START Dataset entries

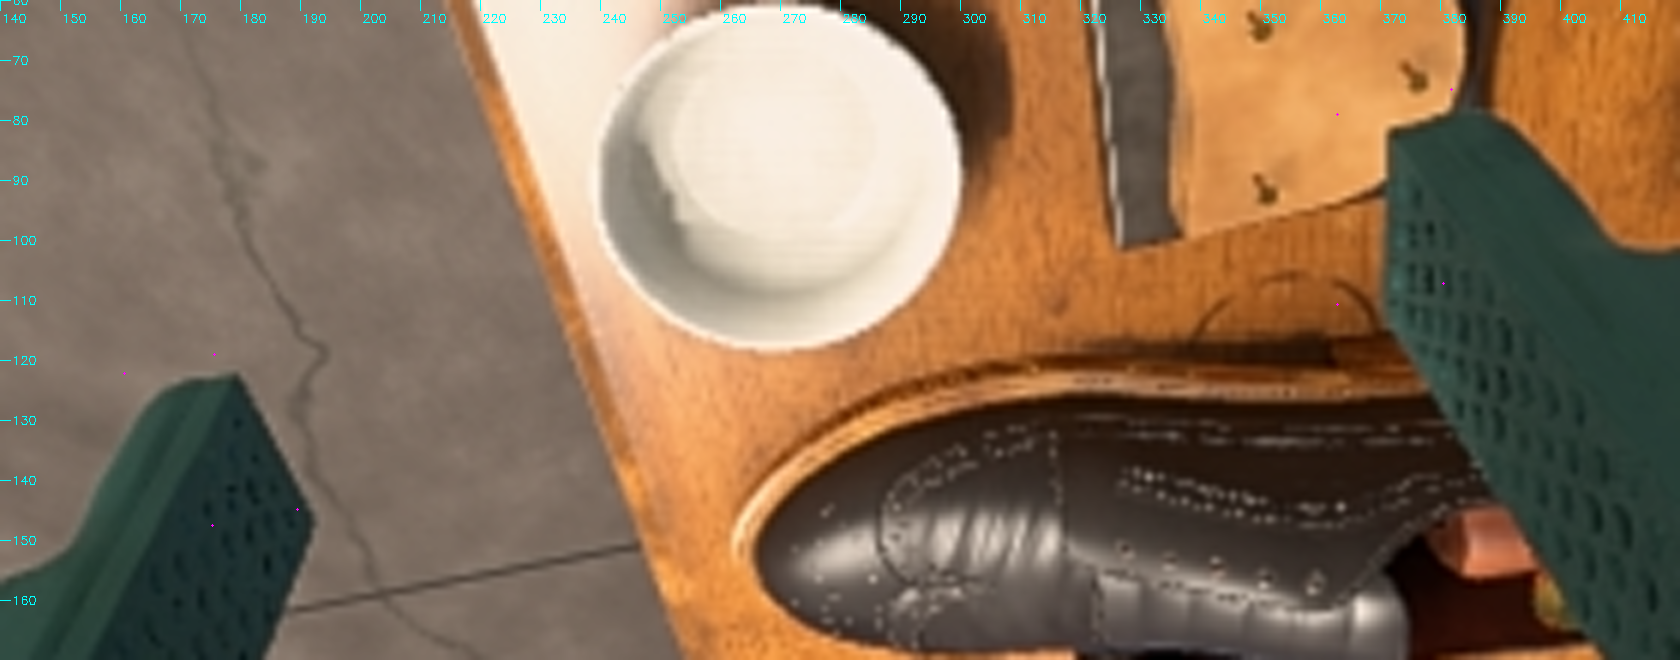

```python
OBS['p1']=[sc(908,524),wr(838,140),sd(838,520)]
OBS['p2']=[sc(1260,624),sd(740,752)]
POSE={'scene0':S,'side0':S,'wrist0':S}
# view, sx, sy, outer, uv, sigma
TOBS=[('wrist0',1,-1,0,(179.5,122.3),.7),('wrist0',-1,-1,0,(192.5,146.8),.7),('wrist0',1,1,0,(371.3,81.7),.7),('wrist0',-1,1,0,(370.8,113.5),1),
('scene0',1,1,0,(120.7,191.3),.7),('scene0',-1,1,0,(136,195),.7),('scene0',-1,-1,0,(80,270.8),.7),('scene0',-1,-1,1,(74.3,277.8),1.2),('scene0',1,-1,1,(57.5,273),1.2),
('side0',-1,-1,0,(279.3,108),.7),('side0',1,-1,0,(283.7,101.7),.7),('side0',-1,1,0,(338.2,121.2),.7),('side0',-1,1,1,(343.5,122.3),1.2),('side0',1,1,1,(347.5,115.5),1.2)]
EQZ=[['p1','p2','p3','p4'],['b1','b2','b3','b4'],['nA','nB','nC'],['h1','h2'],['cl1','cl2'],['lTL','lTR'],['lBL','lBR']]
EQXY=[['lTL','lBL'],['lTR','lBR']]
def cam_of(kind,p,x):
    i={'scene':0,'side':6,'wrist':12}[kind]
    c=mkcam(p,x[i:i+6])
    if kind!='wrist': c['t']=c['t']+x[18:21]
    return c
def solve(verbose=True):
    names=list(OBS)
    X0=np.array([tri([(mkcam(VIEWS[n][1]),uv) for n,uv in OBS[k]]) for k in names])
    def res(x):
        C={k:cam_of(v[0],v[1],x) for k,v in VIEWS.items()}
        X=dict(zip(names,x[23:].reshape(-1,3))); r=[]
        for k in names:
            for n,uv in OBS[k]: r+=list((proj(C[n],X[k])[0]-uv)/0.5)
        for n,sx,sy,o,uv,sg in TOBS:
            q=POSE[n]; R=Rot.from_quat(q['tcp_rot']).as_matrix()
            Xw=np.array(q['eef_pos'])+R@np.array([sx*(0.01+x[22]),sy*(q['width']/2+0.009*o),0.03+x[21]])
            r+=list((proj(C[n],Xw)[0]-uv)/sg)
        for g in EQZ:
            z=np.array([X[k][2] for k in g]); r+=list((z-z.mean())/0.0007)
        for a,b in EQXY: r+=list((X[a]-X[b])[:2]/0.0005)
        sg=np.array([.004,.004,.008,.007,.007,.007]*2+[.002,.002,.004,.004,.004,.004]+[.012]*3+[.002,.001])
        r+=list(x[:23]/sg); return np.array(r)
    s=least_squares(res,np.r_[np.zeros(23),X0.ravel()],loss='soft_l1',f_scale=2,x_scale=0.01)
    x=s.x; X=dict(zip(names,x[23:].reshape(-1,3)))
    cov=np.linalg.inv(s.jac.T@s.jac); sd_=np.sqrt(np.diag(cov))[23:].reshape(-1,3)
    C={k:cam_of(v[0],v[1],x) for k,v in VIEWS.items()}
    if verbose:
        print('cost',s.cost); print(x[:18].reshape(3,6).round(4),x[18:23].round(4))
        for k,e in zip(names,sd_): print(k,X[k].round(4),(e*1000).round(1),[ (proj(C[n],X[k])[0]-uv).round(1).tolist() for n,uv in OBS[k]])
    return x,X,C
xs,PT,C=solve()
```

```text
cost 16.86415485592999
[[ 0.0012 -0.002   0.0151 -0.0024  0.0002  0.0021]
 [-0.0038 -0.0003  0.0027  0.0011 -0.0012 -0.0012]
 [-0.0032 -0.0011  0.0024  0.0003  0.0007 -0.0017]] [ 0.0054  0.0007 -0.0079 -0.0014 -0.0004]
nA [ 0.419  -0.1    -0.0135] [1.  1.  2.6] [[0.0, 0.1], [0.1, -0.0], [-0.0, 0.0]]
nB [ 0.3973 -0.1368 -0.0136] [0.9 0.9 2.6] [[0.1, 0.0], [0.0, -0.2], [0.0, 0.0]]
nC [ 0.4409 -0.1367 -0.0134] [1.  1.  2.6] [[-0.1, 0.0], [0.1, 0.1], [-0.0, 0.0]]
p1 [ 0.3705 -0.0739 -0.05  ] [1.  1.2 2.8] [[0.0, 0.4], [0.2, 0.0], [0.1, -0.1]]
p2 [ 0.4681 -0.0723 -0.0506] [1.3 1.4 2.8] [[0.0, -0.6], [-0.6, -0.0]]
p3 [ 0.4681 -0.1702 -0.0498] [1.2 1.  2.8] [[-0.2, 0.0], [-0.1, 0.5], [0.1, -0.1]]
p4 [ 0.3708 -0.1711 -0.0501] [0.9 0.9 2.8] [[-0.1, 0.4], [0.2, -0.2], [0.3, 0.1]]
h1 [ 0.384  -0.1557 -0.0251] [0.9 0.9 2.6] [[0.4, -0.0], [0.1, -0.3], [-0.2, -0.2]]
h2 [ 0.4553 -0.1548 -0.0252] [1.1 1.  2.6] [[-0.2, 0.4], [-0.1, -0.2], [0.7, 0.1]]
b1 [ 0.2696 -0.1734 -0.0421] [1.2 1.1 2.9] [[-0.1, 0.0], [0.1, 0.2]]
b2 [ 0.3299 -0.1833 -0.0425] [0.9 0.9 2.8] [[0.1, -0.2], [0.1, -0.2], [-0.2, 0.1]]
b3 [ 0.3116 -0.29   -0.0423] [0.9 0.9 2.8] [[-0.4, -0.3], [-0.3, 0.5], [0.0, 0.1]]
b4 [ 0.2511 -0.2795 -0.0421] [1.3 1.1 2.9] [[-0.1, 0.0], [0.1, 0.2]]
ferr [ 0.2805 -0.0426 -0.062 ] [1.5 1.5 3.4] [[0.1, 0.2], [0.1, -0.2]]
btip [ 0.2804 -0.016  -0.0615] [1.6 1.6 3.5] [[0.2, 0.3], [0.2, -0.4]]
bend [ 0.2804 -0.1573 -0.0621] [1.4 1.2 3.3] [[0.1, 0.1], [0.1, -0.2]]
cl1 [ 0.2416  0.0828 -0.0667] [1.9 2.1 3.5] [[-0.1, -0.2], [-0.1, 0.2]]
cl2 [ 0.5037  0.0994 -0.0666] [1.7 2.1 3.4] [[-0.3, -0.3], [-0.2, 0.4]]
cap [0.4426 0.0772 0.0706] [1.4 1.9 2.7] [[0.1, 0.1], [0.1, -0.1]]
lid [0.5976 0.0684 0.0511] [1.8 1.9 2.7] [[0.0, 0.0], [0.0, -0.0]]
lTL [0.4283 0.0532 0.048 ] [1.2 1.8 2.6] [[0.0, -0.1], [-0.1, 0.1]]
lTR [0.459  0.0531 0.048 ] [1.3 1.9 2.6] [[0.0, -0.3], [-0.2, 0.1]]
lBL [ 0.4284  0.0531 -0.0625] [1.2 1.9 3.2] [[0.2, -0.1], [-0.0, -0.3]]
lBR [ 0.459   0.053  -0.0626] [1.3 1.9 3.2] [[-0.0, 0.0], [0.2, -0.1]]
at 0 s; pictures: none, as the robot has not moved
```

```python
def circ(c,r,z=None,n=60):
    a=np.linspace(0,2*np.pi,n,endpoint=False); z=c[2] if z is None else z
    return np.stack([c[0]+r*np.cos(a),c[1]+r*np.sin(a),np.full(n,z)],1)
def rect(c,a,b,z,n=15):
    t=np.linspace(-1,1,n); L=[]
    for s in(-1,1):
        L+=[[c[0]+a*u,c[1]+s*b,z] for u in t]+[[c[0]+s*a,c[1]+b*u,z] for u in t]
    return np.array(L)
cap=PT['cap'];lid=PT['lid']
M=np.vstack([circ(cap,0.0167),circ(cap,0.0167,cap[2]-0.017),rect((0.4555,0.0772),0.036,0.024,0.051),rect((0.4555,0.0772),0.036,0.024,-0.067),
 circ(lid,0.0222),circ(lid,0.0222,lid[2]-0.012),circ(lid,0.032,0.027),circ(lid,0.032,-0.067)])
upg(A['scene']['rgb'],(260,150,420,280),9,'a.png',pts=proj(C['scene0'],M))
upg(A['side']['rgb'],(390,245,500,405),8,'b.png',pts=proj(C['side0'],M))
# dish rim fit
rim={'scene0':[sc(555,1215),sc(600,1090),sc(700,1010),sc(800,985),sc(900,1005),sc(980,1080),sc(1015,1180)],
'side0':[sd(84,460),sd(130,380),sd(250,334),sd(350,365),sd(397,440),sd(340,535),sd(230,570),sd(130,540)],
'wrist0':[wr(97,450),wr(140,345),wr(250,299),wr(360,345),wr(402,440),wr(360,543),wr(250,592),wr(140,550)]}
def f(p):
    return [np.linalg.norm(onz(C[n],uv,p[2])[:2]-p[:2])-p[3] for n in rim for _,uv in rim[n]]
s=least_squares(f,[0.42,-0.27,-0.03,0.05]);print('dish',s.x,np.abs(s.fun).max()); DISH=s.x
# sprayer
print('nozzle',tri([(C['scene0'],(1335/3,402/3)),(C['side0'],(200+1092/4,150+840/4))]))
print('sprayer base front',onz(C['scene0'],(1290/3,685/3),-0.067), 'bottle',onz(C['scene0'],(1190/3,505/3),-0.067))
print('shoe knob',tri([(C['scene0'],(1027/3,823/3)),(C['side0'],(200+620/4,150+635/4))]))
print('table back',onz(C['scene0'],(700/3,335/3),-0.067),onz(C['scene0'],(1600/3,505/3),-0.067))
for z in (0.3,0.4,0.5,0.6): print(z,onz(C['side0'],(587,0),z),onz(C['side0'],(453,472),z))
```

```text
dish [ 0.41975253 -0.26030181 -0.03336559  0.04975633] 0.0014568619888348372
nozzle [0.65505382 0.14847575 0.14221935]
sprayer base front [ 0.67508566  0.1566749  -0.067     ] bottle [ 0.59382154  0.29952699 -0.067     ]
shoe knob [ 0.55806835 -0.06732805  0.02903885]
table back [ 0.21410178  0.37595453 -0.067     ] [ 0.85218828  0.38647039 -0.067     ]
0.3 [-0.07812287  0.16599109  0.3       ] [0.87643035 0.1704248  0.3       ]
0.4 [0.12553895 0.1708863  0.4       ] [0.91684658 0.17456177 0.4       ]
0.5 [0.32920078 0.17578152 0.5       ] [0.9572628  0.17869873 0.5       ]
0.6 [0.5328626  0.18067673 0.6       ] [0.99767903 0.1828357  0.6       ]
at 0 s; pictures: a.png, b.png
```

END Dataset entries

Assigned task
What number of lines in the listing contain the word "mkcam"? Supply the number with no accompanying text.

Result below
2